Aku tidak bersuara. V juga.

"Kalian tidak terkejut?" sepertinya justru Ai sendiri yang terkejut dengan respon kami berdua.

"Tim penyidik bilang Sonia bunuh diri, padahal aku sudah mengatakan semuanya. Aku sudah mengatakan bahwa dia tidak ingin wajahnya hancur, dia ingin menghadiri ulang tahun perkawinan orang tuanya.

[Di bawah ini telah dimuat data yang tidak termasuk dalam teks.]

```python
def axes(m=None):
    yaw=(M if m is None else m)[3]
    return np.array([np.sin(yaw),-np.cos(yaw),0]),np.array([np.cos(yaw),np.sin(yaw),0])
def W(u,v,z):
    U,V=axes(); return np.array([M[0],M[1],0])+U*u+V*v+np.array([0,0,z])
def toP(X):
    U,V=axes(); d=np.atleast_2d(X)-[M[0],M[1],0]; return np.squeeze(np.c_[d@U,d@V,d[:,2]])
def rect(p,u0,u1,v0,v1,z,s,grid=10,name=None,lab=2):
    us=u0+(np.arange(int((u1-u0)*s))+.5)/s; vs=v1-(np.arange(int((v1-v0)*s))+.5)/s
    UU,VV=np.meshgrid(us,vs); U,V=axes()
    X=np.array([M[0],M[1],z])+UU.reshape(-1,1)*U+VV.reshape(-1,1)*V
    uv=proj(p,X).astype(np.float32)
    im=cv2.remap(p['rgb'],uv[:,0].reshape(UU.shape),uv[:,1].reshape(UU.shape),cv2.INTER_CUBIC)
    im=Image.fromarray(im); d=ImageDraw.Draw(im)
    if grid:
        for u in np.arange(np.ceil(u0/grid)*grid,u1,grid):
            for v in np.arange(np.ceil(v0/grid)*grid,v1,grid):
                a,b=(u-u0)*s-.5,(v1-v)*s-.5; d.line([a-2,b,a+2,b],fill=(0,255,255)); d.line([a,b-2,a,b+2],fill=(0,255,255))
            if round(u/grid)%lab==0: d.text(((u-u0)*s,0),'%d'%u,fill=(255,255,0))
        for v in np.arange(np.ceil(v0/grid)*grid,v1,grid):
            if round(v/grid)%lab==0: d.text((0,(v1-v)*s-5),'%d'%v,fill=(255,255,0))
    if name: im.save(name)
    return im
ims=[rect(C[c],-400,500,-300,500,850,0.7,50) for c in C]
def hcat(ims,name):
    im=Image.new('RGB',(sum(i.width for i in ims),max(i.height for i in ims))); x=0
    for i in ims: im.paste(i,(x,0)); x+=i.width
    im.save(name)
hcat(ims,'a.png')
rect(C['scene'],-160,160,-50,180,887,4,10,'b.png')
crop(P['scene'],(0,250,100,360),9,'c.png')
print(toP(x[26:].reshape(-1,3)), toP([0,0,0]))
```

Dia tidak ingin dia kenapa-napa, bagaimana bisa..." suara Ai perlahan-lahan melemah sampai ia tidak bisa melanjutkan kata-katanya.

Aku membuang nafas, "Kau ini sebenarnya mau bilang apa?"

"Aku hanya tidak mengerti kenapa dia bisa bunuh diri." suaranya selalu melemah pada kata bunuh diri.

"Aku tidak percaya." lanjutnya.

"Lalu?" aku melipat kedua tanganku di dada.

"Apa menurut kalian dia juga bunuh diri?" tanyanya, matanya bergantian melihat padaku dan V.

Aku mengangkat bahuku, sementara V masih diam saja seperti biasanya.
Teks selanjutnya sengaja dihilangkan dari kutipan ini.